Les locataires qui sous-louent leur logement à des touristes sur des plateformes de type AirBnB, en violation de leur contrat de bail qui interdit la sous-location, devraient commencer à s’inquiéter sérieusement.

La 3ème chambre civile de la Cour de cassation réunie en formation plénière a rendu le 12 septembre 2019 une décision destinée à une large publicité (P+B+R+I) et lourde de conséquences pour les locataires indélicats.

A la suite d’un congé pour reprise délivré par le propriétaire bailleur d’un appartement, les locataires se sont maintenus dans les lieux.

Assignés en justice, les locataires ont été condamnés le 06 avril 2016 par le tribunal d’instance du 5ème arrondissement de Paris à l’époque, à être expulsés et à payer les indemnités représentant les loyers et charges au titre de leur occupation sans droit ni titre depuis la date d’effet du congé validé.

Le tribunal d’instance les avait également condamnés à payer au propriétaire des dommages intérêts de 5 000 euros « pour sous-location irrégulière de l’appartement donné en location ».

En effet, depuis août 2012, les locataires sous-louaient leur appartement en location touristique sur la plateforme AirBnB et percevaient les sous-loyers correspondants.

Les locataires ont fait appel de la décision en contestant notamment l’existence du préjudice du bailleur au titre de la sous-location dès lors qu’ils avaient effectivement payé les loyers dus, au terme convenu, conformément au contrat de bail. Ils n’avaient pas inexécuté leur contrat de bail au sens de l’article 1147 ancien du code civil devenu l’article 1231-1 nouveau du code civil.

Selon les locataires, le propriétaire bailleur avait perçu les fruits civils, définis par l’article 582 du code civil et l’article 584 du code civil, dus au titre de la location et ne pouvait donc pas demander une somme non prévue par le contrat.

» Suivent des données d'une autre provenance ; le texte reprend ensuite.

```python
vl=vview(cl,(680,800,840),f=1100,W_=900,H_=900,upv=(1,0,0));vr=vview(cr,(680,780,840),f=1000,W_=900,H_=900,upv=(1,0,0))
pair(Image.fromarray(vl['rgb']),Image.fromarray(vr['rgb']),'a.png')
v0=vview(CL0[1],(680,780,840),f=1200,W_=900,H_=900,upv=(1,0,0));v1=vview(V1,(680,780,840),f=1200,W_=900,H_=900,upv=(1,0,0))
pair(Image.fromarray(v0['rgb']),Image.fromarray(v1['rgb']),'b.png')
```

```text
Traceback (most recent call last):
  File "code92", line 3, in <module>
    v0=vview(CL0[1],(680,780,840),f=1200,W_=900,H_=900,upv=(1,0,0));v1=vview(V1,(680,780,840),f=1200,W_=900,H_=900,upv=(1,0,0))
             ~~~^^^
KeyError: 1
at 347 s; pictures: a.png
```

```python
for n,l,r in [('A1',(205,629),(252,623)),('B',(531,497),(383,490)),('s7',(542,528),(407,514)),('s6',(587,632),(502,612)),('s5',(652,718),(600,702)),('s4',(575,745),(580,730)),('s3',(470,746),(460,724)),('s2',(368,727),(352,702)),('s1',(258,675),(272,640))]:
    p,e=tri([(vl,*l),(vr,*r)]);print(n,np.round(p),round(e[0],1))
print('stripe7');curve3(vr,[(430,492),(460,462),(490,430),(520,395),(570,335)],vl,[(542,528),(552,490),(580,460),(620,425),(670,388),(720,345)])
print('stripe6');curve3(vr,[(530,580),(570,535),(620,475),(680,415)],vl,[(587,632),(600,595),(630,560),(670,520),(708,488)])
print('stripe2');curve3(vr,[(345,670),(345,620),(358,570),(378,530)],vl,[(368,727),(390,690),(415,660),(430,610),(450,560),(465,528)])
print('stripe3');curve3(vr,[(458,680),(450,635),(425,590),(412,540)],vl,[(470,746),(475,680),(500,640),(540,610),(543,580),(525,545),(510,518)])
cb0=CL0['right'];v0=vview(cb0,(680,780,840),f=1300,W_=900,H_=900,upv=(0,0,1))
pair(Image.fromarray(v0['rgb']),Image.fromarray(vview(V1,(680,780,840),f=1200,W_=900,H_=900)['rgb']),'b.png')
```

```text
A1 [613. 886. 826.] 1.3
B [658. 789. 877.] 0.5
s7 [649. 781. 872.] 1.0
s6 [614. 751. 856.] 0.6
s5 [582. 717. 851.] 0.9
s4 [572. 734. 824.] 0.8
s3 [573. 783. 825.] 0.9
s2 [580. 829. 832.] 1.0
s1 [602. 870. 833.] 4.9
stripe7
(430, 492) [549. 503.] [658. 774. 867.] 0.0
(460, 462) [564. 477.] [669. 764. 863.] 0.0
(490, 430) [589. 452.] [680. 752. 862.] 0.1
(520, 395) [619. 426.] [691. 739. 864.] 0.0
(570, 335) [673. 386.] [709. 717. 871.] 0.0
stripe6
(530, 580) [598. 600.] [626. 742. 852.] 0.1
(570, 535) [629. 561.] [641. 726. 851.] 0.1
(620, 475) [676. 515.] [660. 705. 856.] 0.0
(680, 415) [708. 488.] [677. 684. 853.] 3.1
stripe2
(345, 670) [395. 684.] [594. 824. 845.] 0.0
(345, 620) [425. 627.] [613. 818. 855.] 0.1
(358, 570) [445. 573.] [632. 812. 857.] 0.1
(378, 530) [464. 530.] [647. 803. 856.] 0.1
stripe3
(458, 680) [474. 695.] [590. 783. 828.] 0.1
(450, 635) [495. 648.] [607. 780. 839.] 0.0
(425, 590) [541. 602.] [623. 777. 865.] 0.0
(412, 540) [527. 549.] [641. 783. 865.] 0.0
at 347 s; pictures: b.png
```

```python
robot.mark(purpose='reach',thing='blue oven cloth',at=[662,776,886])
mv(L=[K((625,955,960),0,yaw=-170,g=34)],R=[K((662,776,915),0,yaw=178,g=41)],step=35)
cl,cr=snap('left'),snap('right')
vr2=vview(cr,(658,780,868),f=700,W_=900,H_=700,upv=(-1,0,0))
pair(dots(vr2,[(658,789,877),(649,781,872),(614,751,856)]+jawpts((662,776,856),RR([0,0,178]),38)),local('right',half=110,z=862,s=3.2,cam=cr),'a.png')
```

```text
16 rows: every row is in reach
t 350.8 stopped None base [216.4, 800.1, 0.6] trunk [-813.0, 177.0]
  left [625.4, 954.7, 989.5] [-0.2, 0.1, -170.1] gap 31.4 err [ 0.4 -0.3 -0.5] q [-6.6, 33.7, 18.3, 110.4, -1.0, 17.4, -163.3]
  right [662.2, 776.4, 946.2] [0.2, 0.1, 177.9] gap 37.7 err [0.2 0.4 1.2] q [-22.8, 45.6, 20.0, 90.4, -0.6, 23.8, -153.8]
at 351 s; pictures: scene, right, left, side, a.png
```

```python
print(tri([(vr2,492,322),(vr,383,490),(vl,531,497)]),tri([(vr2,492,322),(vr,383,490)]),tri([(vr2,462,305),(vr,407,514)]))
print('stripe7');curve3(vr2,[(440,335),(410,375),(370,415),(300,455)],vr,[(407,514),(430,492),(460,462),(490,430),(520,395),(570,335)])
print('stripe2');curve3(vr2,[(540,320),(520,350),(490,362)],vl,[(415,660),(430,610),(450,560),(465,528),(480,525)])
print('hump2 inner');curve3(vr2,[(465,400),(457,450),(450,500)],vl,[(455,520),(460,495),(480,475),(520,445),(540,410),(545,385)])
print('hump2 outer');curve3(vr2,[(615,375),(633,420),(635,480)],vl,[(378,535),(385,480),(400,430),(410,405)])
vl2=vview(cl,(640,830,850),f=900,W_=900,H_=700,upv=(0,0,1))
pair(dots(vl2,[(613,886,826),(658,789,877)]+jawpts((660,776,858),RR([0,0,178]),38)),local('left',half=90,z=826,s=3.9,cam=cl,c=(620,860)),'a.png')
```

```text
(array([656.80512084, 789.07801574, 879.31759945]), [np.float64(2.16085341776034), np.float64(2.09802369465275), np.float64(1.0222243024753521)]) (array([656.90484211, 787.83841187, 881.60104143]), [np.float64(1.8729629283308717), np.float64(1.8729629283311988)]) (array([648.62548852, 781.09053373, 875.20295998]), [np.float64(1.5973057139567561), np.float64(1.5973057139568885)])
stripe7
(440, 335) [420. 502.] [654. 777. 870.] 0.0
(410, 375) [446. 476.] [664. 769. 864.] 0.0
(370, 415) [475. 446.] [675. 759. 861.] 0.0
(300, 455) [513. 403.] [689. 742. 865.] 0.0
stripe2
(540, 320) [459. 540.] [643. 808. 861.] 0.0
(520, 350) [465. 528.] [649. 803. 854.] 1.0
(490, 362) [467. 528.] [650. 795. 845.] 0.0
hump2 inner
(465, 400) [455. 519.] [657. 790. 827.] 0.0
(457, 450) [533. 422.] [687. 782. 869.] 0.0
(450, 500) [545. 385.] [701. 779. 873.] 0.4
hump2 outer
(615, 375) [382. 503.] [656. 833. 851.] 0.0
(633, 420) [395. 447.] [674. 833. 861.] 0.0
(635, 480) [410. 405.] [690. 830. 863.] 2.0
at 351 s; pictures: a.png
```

L’avocat du propriétaire bailleur a très pertinemment invoqué la règle de l’accession afin de motiver la demande de reversement des loyers AirBnB.

Ce n’est donc pas au titre du contrat de bail principal ni au titre des sous-locations AirBnB que le propriétaire demandait le versement des sous-loyers AirBnB. Les sous-locations étaient inopposables au propriétaire.

Le propriétaire demandait le paiement des loyers au titre de son droit d’accession défini par l’article 546 du code civil selon lequel « La propriété d’une chose (…) immobilière, donne droit sur tout ce qu’elle produit (…) » c’est-à-dire les fruits civils de l’article 547 du code civil.

Le 05 juin 2018, la Cour d’appel de Paris avait retenu cet argument afin d’ordonner la condamnation des locataires à reverser au propriétaire bailleur la somme de 27.295,00 euros assortie des intérêts légaux correspondant à l’ensemble des loyers perçus via AirBnB.

Par son arrêt du 12 septembre 2019, la troisième chambre civile de la Cour de cassation a rejeté le pourvoi des anciens locataires et confirmé l’arrêt d’appel :

« Mais attendu que, sauf lorsque la sous-location a été autorisée par le bailleur, les sous-loyers perçus par le preneur constituent des fruits civils qui appartiennent par accession au propriétaire ; qu’ayant relevé que les locataires avaient sous-loué l’appartement pendant plusieurs années sans l’accord du bailleur, la cour d’appel en a déduit, à bon droit, nonobstant l’inopposabilité de la sous-location au bailleur, que les sommes perçues à ce titre devaient lui être remboursées ».

En conclusion et classiquement, le propriétaire bailleur a droit aux fruits civils, les loyers, dus au titre du contrat de bail conclu.

La nouveauté est le recours à l’article 546 du code civil, dont la rédaction est inchangée depuis sa promulgation en 1804, afin de reconnaître au propriétaire bailleur, par le jeu de l’accession, son droit à recevoir tous les fruits civils que son bien peut produire, dus au titre de son droit de propriété, sauf convention contraire qui lui serait opposable.

Les propriétaires étaient informés des contraintes légales et réglementaires à respecter pour pratiquer la location touristique. Les locataires sont désormais informés par cette décision des conséquences de la sous-location en violation des stipulations de leur contrat de bail.

Pour l’anecdote, le propriétaire bailleur était Thomas Lautner, héritier dans le cadre du règlement de la succession de son père Georges Lautner, le réalisateur du film « Les Tontons Flingueurs« , décédé le 22 novembre 2013 . Il s’agit peut être d’un dernier clin d’œil à ses anciens locataires pour lesquels cette décision : « c’est du brutal » !

L’arrêt de la 3ème chambre civile de la Cour de cassation du 12 septembre 2019, numéro de pourvoi 18-20.727, peut être consulté sur son site.